Part 4: Agents and computer use

The last tool group shows the pattern behind several of the previous tools. Agents are chat applications with tools. They can take actions on your behalf. For coding assistants, those actions can include listing files, reading files, writing files, searching a codebase, and running shell commands.

Product names change faster than the pattern. Once you recognize the agent loop, you can compare tools by the actions they can take, the context they can see, and the guardrails they give you.

Agents in coding tools

The public README gives the practical version:

  • Coding assistants and project bootstrappers both use agents for coding
  • Agents have tools such as reading files, writing files, and indexing the codebase
  • The model chooses when to use those tools

In the Snake examples, the difference is visible. A chat app can return a component. A coding agent can read the existing src/ folder, edit App.jsx, create components/SnakeGame.jsx, and run a build command.

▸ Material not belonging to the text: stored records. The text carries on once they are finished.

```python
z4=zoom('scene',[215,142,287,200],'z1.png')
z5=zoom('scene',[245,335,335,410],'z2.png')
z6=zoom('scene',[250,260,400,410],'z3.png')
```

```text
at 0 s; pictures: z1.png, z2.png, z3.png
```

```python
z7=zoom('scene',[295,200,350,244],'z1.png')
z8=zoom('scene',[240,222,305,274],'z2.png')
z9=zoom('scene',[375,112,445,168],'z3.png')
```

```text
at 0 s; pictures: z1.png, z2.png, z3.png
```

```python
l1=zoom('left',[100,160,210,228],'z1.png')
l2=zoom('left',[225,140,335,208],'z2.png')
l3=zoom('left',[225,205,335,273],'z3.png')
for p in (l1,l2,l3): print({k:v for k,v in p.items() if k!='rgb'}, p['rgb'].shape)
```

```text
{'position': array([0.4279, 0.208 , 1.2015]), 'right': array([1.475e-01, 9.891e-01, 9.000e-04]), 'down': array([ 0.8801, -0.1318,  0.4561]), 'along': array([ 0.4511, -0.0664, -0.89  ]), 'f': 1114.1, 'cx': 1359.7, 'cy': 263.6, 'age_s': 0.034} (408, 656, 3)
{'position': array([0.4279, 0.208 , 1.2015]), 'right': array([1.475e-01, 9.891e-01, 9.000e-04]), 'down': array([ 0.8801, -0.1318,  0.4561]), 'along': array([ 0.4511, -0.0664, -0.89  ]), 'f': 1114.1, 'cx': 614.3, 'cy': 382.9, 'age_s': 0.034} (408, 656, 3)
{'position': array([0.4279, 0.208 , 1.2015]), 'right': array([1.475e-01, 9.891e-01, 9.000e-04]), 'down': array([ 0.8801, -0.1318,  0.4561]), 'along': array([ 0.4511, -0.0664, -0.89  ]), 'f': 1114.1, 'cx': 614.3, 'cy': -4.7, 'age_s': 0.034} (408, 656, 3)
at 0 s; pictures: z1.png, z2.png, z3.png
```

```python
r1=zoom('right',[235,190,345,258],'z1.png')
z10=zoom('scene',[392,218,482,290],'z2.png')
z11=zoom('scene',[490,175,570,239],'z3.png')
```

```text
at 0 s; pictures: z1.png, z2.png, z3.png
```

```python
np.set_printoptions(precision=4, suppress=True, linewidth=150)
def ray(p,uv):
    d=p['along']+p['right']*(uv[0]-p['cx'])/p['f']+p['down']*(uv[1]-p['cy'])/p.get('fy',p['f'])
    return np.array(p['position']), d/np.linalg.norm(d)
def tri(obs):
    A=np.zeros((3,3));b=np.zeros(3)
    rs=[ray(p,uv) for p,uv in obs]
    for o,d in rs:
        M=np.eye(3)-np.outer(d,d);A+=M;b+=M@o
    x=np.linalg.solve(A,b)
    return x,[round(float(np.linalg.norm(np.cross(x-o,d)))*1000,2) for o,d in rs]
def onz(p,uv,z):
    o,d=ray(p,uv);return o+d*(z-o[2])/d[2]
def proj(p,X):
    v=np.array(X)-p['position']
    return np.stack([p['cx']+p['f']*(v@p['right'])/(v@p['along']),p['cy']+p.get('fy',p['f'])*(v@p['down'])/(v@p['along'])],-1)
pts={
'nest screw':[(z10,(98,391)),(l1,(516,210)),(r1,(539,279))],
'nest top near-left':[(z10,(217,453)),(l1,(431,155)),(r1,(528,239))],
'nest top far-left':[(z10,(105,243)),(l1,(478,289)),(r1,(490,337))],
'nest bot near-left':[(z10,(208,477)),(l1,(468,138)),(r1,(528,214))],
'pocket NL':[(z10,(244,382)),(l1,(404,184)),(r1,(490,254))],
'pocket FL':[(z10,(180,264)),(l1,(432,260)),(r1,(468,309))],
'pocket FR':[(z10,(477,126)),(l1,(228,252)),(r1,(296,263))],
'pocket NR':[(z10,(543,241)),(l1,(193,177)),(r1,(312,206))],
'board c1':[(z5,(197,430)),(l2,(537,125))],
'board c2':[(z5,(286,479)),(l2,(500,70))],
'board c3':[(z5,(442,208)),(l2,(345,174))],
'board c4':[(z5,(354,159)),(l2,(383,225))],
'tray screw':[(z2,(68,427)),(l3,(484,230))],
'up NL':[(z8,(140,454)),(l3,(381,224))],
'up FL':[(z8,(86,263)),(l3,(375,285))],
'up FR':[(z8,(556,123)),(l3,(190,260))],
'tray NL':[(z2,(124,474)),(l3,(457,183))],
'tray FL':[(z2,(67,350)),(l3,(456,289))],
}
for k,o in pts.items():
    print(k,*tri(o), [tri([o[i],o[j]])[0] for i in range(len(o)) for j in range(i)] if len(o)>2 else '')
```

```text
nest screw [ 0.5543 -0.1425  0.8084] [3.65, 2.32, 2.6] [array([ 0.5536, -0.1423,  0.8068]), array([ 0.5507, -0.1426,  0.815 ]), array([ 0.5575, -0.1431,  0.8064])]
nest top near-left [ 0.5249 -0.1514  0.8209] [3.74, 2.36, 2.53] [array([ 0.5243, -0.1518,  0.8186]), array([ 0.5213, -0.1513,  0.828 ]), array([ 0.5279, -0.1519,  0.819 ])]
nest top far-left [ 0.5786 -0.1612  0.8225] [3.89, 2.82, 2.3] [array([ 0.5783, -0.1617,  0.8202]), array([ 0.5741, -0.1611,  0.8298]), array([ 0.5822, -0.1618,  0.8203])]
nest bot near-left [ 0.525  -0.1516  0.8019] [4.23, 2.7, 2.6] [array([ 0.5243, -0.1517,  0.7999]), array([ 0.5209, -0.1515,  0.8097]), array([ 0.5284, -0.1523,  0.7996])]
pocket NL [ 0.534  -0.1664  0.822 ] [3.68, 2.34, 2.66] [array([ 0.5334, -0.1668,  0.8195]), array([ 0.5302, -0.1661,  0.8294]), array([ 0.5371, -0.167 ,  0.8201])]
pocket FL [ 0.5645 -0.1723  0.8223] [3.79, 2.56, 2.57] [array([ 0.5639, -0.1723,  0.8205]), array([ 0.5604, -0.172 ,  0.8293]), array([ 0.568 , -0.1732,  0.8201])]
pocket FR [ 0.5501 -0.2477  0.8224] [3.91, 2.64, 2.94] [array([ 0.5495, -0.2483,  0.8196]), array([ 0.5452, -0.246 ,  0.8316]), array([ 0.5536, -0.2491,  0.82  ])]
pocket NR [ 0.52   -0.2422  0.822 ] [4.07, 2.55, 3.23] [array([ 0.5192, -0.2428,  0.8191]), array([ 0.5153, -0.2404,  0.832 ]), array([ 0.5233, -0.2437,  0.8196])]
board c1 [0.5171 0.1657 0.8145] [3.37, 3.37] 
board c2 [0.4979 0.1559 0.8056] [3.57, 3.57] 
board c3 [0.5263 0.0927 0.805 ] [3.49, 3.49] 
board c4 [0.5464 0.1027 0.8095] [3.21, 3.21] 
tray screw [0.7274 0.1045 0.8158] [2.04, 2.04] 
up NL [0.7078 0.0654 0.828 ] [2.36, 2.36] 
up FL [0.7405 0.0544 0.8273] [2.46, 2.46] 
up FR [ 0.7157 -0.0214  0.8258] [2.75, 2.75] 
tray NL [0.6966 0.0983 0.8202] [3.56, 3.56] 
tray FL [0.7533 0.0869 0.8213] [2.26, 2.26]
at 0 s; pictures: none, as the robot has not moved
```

That does not remove your responsibility. It changes where you spend time. You spend less time copying code and more time checking diffs, reading the tool output, and deciding whether the direction still matches the project.

In the earlier demos, the same pattern shows up several times:

  • Claude Code lists files, runs npm commands, and edits Vite files
  • Copilot reads the project and refactors App.jsx
  • Cursor looks at the score state, grid rendering, and border behavior
  • Lovable edits a hosted template and publishes a preview

To learn more about agents

The public README points to two learning resources:

Use those if you want to understand function calling and tool use directly instead of only through a coding product.

Anthropic computer use demo

The workshop also points to Anthropic's computer use demo. This demo gives the model a browser-like computer environment instead of only project files.

Run it with Docker and an Anthropic API key:

docker run \
    -e ANTHROPIC_API_KEY=$ANTHROPIC_API_KEY \
    -v $HOME/.anthropic:/home/computeruse/.anthropic \
    -p 5900:5900 \
    -p 8501:8501 \
    -p 6080:6080 \
    -p 8080:8080 \
    -it ghcr.io/anthropics/anthropic-quickstarts:computer-use-demo-latest

The ports expose the demo interfaces from the container. The exact UI can change over time, so check the upstream quickstart if the container output prints a different local address.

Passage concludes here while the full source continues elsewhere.